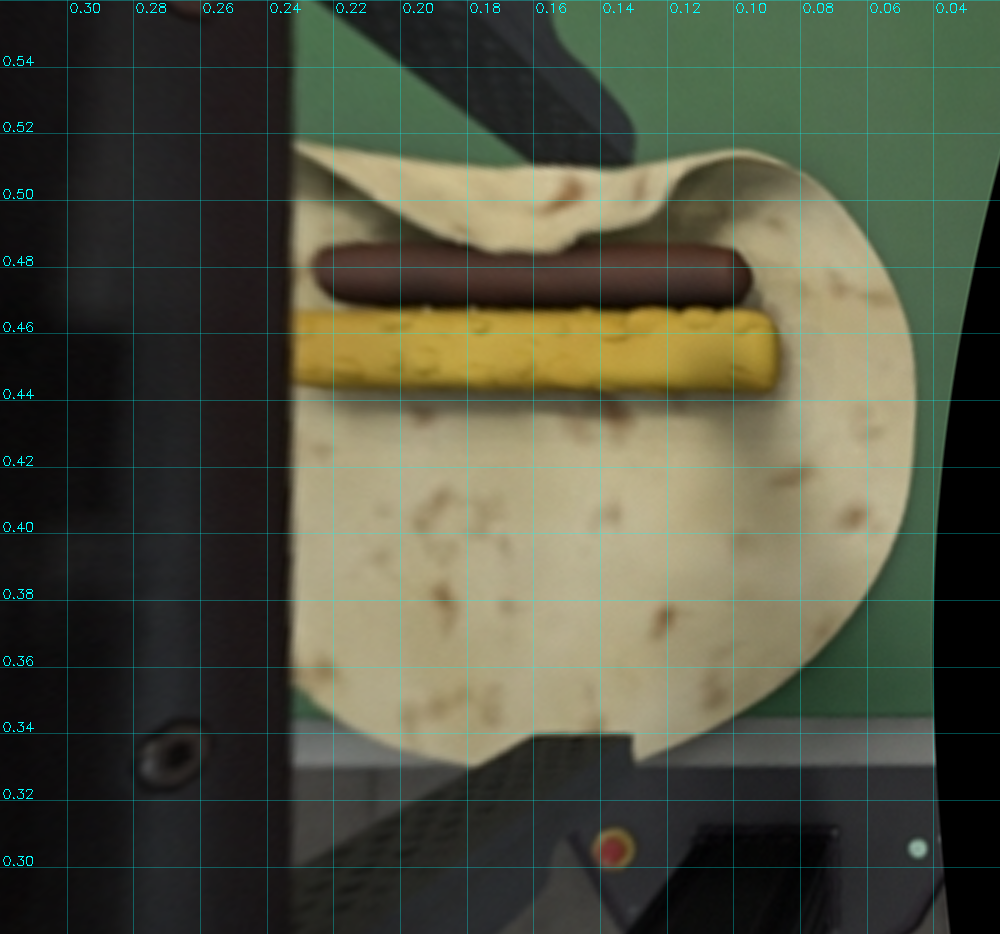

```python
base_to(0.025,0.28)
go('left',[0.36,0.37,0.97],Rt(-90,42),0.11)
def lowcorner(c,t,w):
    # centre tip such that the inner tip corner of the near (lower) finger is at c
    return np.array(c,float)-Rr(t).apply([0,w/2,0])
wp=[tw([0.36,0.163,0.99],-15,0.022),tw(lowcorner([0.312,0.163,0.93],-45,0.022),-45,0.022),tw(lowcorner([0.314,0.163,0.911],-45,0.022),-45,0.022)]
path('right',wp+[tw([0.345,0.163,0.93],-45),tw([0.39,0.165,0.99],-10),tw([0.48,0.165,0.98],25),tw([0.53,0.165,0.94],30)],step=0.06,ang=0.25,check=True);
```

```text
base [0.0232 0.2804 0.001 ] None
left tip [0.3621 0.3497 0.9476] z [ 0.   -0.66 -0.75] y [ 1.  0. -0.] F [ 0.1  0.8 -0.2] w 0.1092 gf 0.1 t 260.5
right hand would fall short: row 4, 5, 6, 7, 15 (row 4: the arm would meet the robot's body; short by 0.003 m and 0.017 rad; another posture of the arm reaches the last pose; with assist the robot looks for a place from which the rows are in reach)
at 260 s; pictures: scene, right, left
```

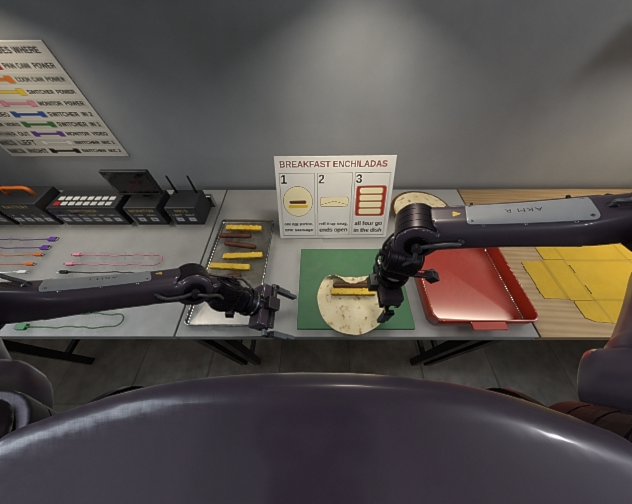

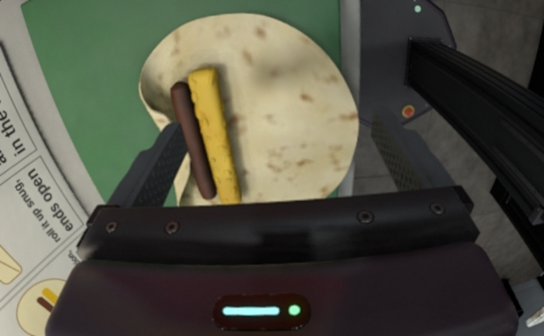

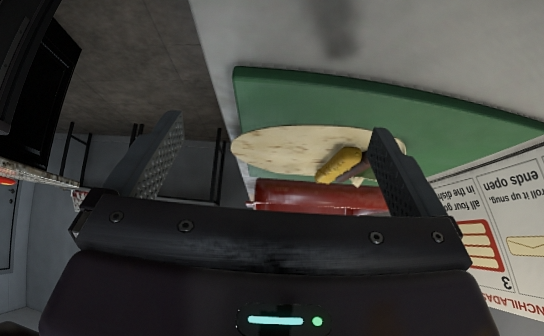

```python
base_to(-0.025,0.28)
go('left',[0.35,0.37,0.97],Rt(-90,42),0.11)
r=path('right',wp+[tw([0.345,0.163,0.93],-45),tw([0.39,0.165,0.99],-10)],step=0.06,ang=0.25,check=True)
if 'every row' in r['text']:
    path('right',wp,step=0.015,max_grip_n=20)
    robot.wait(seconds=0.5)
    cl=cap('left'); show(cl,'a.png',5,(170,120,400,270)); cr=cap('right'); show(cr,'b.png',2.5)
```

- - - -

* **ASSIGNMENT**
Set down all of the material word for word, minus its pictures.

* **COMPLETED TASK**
```python
base_to(0.025,0.28)
go('left',[0.36,0.37,0.97],Rt(-90,42),0.11)
def lowcorner(c,t,w):
    # centre tip such that the inner tip corner of the near (lower) finger is at c
    return np.array(c,float)-Rr(t).apply([0,w/2,0])
wp=[tw([0.36,0.163,0.99],-15,0.022),tw(lowcorner([0.312,0.163,0.93],-45,0.022),-45,0.022),tw(lowcorner([0.314,0.163,0.911],-45,0.022),-45,0.022)]
path('right',wp+[tw([0.345,0.163,0.93],-45),tw([0.39,0.165,0.99],-10),tw([0.48,0.165,0.98],25),tw([0.53,0.165,0.94],30)],step=0.06,ang=0.25,check=True);
```

```text
base [0.0232 0.2804 0.001 ] None
left tip [0.3621 0.3497 0.9476] z [ 0.   -0.66 -0.75] y [ 1.  0. -0.] F [ 0.1  0.8 -0.2] w 0.1092 gf 0.1 t 260.5
right hand would fall short: row 4, 5, 6, 7, 15 (row 4: the arm would meet the robot's body; short by 0.003 m and 0.017 rad; another posture of the arm reaches the last pose; with assist the robot looks for a place from which the rows are in reach)
at 260 s; pictures: scene, right, left
```




```python
base_to(-0.025,0.28)
go('left',[0.35,0.37,0.97],Rt(-90,42),0.11)
r=path('right',wp+[tw([0.345,0.163,0.93],-45),tw([0.39,0.165,0.99],-10)],step=0.06,ang=0.25,check=True)
if 'every row' in r['text']:
    path('right',wp,step=0.015,max_grip_n=20)
    robot.wait(seconds=0.5)
    cl=cap('left'); show(cl,'a.png',5,(170,120,400,270)); cr=cap('right'); show(cr,'b.png',2.5)
```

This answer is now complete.